自然災害・パンデミックによる事業継続リスク
大規模地震・風水害等の自然災害やパンデミックが発生した場合、開示書類作成支援業務の停止・中断リスクがあり、顧客企業の意思決定・資金調達や資本市場の機能にも影響する可能性がある。また、株式会社シネ・フォーカスを中心としたイベント事業においてもイベント中止等の事業機会喪失リスクがある。対応策として、システムの冗長化、リモートワーク推進、他拠点への業務移管、時差出勤・交代制勤務・オフィス分散等の施策を実施している。
M&A・のれん減損リスク
事業領域拡張を目的としたM&Aにおいて、特にIT分野では売主の希望額が高騰するケースがあり、一時費用の増加等により業績に悪影響を及ぼす可能性がある。

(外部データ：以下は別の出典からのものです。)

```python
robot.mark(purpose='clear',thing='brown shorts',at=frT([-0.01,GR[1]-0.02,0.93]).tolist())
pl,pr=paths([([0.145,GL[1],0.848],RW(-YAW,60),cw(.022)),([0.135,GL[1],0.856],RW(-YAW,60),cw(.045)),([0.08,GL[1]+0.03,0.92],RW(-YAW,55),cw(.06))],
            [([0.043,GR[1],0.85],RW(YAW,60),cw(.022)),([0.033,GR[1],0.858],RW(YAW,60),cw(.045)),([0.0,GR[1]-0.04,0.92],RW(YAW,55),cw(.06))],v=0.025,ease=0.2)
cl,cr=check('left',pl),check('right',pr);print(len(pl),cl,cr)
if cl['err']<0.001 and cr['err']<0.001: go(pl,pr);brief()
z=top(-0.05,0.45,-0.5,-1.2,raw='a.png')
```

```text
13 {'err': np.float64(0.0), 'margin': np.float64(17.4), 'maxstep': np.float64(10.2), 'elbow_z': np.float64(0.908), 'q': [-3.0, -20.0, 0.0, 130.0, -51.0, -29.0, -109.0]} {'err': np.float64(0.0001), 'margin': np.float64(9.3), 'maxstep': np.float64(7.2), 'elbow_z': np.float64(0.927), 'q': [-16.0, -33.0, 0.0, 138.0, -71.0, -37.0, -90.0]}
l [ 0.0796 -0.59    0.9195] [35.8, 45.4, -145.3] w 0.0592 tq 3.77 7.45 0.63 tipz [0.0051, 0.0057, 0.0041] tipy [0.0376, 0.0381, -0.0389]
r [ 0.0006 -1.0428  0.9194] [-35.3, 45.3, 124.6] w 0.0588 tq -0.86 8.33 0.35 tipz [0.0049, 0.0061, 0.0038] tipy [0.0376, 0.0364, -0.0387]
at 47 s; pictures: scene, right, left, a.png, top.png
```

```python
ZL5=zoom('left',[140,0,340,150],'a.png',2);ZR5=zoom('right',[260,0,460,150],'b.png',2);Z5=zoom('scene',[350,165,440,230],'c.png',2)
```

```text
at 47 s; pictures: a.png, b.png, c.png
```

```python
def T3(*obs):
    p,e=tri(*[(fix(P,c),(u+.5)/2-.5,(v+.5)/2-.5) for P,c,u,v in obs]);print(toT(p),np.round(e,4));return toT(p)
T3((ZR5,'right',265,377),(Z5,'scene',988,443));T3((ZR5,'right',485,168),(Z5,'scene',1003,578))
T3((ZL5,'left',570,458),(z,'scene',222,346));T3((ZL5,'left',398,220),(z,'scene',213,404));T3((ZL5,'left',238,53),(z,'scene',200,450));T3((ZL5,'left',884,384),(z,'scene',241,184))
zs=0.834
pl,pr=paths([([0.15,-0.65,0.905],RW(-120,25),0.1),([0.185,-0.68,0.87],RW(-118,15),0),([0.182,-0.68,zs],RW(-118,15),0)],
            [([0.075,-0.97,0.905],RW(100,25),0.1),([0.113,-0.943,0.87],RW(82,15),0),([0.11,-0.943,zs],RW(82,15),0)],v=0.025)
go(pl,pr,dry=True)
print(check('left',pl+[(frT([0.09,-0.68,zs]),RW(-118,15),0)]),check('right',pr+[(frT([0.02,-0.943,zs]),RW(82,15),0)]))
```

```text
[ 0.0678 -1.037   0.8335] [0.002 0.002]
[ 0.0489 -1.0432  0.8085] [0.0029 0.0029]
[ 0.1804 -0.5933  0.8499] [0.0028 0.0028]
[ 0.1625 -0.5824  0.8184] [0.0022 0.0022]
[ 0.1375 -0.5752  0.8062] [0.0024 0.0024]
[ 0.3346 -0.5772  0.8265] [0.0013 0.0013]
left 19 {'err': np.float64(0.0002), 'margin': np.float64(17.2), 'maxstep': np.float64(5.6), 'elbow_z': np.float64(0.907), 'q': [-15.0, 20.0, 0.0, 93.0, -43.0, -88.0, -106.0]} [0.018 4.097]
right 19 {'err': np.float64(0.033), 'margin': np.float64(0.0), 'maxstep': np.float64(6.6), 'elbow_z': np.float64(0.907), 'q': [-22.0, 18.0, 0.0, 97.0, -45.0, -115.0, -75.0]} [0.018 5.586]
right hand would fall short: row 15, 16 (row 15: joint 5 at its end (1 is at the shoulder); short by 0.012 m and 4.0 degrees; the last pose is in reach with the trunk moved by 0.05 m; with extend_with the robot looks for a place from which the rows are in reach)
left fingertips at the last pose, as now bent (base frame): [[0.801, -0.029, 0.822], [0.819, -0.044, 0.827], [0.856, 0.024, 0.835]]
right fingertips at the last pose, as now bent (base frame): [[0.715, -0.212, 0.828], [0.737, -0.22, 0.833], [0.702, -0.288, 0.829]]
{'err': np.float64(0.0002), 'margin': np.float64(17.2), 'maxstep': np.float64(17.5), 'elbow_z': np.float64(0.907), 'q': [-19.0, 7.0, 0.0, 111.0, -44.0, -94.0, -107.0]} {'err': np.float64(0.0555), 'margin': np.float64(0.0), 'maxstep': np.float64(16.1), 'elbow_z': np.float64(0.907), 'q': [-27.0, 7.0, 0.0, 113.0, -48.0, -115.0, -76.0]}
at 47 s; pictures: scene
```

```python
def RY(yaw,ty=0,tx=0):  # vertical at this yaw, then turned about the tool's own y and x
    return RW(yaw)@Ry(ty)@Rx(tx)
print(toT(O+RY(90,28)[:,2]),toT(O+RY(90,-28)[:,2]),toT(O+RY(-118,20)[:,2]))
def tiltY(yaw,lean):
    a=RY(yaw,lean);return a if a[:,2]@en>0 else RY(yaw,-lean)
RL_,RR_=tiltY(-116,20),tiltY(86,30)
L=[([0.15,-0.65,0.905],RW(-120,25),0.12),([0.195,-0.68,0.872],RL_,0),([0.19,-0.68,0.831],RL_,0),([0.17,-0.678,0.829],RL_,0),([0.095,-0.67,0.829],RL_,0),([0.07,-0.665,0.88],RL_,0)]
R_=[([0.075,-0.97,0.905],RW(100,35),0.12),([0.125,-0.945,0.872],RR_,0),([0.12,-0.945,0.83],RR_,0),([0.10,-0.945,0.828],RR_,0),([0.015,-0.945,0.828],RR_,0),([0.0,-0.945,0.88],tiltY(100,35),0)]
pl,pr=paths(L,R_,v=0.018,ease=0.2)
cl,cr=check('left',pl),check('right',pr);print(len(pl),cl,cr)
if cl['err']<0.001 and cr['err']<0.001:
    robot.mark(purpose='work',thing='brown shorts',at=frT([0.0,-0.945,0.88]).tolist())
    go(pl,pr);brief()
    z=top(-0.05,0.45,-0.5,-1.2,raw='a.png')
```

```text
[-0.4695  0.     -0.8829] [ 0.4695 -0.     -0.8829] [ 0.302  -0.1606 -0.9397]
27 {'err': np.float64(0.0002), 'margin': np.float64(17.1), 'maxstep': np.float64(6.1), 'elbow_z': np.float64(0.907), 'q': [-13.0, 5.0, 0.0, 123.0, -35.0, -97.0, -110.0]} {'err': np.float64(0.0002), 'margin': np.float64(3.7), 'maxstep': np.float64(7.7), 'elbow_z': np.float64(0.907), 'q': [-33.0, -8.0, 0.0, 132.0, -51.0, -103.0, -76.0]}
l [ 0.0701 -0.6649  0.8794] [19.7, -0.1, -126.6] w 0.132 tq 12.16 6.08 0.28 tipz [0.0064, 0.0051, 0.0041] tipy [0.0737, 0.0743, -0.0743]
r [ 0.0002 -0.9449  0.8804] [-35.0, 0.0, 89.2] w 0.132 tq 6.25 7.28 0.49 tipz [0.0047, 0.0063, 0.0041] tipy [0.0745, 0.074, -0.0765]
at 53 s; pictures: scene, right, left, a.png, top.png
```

また、当初見込んだ収益・投資回収が進まなかった場合や長期金利上昇によりのれん評価の割引率が上昇した場合、のれんの減損等によって業績に影響を与える可能性がある。事前の精査によりリスク・収益性・投資回収可能性を検討しているが、不確実性は残存する。
人財確保・育成リスク
受注量の増大や事業領域の拡大に対応するため人財の確保・育成が重要であり、特に「非印刷分野」を中心とした成長領域では専門的知識・経験を持つプロフェッショナル人財の確保が急務となっている。優秀な人財の獲得・育成が計画通りに進まなかった場合、長期的視点から事業展開・業績・成長見通しに影響を及ぼす可能性がある。対応策として、人事制度の見直しや社内教育制度の整備等に注力している。